The symmetric form of the equation of a line in 3D is derived from the parametric equations of the line. Suppose the line passes through a point \( (x_1, y_1, z_1) \) and has a direction vector \( \mathbf{d} = (a, b, c) \). The parametric equations of the line are:
\[
x = x_1 + \lambda a, \quad y = y_1 + \lambda b, \quad z = z_1 + \lambda c
\]
where \( \lambda \) is a scalar parameter.
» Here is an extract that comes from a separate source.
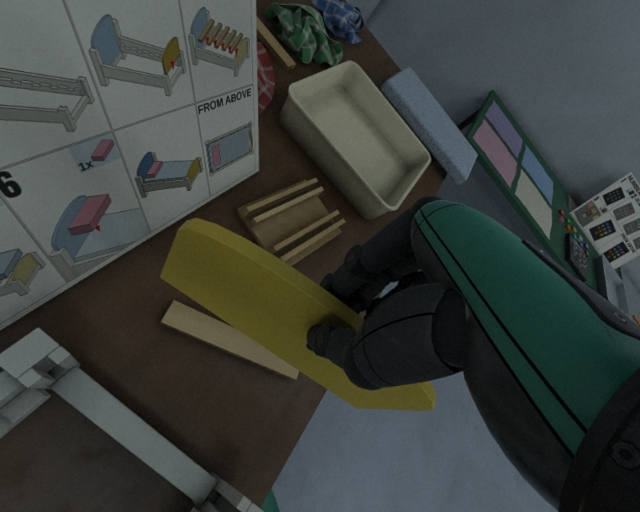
To express the line in symmetric form, we solve each of these parametric equations for \( \lambda \):
\[
\frac{x – x_1}{a} = \frac{y – y_1}{b} = \frac{z – z_1}{c}
\]
Thus, the symmetric form of the equation of a line is:
\[
\frac{x – x_1}{a} = \frac{y – y_1}{b} = \frac{z – z_1}{c}
\]
Example:
Let the line pass through the point \( (1, 2, 3) \) with the direction vector \( \mathbf{d} = (4, 5, 6) \). We can substitute these values into the symmetric form.
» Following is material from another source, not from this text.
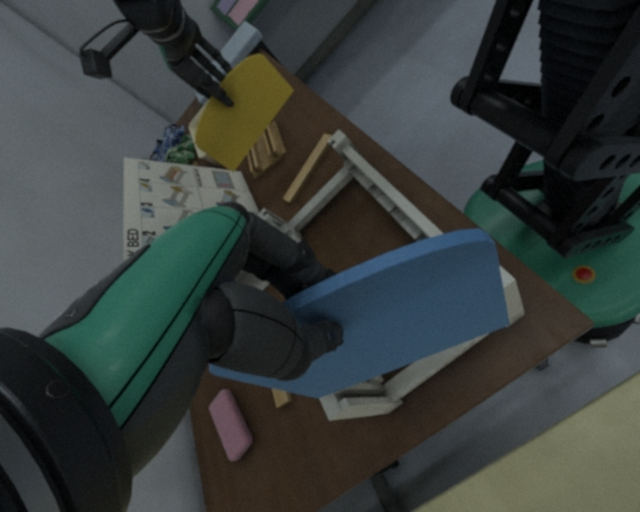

The parametric equations of the line are:
\[
x = 1 + \lambda \cdot 4, \quad y = 2 + \lambda \cdot 5, \quad z = 3 + \lambda \cdot 6
\]
Now, solving each equation for \( \lambda \):
\[
\frac{x – 1}{4} = \frac{y – 2}{5} = \frac{z – 3}{6}
\]
Thus, the symmetric form of the line is:
\[
\frac{x – 1}{4} = \frac{y – 2}{5} = \frac{z – 3}{6}
\]
This represents the equation of the line passing through \( (1, 2, 3) \) and having a direction vector \( \mathbf{d} = (4, 5, 6) \).